Les mauvaises langues souvent disent qu'un mois sans nouvel album de Bonnie Prince Billy c'est un peu comme un concert sans liste d'invités. Les mauvaises langues ayant souvent raiso

Les mauvaises langues souvent disent qu’un mois sans nouvel album de Bonnie Prince Billy c’est un peu comme un concert sans liste d’invités. Les mauvaises langues ayant souvent raison, Syd Charlus a délié la sienne: tentative de post-report à l’occasion du passage du barbu moustachu à la Cigale, avril 2009.

– Ta mailing list est impressionnante. Tu as vraiment beaucoup de contacts !

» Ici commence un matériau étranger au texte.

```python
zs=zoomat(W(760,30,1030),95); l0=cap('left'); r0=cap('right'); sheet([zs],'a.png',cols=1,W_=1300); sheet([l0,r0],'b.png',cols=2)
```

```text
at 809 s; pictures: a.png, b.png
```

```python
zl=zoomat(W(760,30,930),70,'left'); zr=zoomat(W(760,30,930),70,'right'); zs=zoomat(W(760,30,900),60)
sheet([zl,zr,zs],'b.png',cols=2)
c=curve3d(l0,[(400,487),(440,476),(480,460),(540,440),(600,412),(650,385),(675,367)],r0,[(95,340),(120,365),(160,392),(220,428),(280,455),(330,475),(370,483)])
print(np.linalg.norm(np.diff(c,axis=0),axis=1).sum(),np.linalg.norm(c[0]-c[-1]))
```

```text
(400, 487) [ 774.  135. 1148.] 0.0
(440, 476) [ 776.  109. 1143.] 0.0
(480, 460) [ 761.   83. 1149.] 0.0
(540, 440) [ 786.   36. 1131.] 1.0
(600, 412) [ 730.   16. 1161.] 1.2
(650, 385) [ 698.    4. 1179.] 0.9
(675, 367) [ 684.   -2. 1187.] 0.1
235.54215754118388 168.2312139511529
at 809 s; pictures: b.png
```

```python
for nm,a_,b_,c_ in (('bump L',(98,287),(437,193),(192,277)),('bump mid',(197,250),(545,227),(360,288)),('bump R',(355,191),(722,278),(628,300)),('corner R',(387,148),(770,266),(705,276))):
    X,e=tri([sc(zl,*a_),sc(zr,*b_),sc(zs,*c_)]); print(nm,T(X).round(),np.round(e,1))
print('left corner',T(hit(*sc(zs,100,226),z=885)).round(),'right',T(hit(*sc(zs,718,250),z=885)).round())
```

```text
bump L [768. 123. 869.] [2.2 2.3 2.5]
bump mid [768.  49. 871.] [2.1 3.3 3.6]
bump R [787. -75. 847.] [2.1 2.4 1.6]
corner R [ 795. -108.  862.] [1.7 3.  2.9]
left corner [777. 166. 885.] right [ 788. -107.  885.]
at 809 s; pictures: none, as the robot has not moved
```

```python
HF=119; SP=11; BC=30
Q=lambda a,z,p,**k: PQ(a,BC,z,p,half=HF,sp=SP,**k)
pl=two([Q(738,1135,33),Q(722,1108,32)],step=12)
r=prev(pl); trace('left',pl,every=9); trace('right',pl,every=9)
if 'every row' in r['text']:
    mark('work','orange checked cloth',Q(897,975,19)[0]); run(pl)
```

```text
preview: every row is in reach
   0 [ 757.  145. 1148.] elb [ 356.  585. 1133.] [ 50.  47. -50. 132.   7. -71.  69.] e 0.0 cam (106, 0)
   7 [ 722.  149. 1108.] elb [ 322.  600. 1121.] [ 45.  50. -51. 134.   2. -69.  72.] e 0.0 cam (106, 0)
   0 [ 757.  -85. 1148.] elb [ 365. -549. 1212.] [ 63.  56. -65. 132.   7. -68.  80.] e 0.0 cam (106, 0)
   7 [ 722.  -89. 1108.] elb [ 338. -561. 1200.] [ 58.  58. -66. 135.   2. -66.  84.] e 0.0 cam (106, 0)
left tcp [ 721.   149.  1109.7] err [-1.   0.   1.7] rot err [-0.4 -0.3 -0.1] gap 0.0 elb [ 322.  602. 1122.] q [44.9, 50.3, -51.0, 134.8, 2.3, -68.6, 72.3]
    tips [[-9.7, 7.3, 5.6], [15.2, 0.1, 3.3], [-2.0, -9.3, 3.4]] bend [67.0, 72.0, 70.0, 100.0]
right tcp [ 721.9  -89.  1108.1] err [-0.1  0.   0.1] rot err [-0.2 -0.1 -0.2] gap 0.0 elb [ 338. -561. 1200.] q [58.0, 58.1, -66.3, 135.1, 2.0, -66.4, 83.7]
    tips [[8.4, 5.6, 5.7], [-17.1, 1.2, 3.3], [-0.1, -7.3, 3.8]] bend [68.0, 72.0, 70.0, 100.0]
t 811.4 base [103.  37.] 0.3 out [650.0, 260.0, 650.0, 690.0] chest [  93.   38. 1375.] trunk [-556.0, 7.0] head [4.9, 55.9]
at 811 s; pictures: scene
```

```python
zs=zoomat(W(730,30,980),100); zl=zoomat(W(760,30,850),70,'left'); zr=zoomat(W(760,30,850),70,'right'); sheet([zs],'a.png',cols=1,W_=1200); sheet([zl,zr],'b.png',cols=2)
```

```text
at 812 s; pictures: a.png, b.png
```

– Oh, pas tant que ça. Mais j’ai réussi à rassembler des gens très différents, c’est ça qui est sympa.

Mes voisins discutent. Ils ont le droit.

– J’étais plié de rire en lisant ton Facebook. « Matthieu a une humeur de bûcheron et une gueule de bois. » Trop bon.

Il faut que le concert commence. Un bruit doit en couvrir un autre, c’est dans l’ordre des choses.

Justement, premier morceau et avec lui tout est dit. Le groupe hésite, pédale d’abord dans le vide puis resserre les boulons. « Death to everyone ! ». Bonnie Prince Billy a cessé de chevroter et la version est parfaite. Triomphe, d’entrée. Seulement voilà, il faudra s’habituer à ces montagnes russes tout au long du show. Père très saint, par où avons-nous donc pêché pour mériter ce groupe : Will Oldham à la guitare avec un autre type discret, pas si mal, une violoniste qui assurera le « crincrin » country et un batteur… jazz, compétent, technique, affuté. Et le plus souvent ignoble. Pourquoi ce type refuse-t-il de cogner simplement, à peu près dans le temps, plus ou moins fort selon les morceaux, au lieu de nous imposer sa démonstration de singe savant. Pour faire Tim Hardin, jazz-folk ? Tu parles. Je commence à décrocher, dressant mentalement la liste des grands batteurs rock en activité. Il y a deux écueils en la matière: le technicien avec ses finasseries de cymbales, ses roulements incessants et le type pondu par le hardcore, qui joue toujours un peu trop vite. Steve Shelley de Sonic Youth est devenu un classique, notre Ringo Starr.

Coup d’œil vers la scène, Will Oldham s’empêtre dans l’un de ses travers bien connus : le chanteur triste, habité, qui en fait des caisses. Toujours son vieux problème de quantité : trop d’albums, trop de pseudos, trop de pathos. Divisé par deux, Will Oldham écrase une bonne partie de la concurrence. A plein régime, il se dilue, un vrai panaché, de l’eau dans le réservoir. Tout est question de dosage avec cet homme : écouter un album sur trois, sauter une chanson sur deux. Si on mettait les bouts, histoire de faire l’impasse sur une tournée ? Le Wepler n’est pas loin et, à cette heure, il donne son meilleur dans le registre « brasserie bouillonnante », porte battant à tout va, « chaud devant ! », avec son public du soir un tiers Théatre/un tiers Place de Clichy /un tiers Touriste, tous les âges sur des banquettes en moleskine, le contraire de cette Cigale trentenaire, graphiste, moustachue, uniforme, back to monochrome.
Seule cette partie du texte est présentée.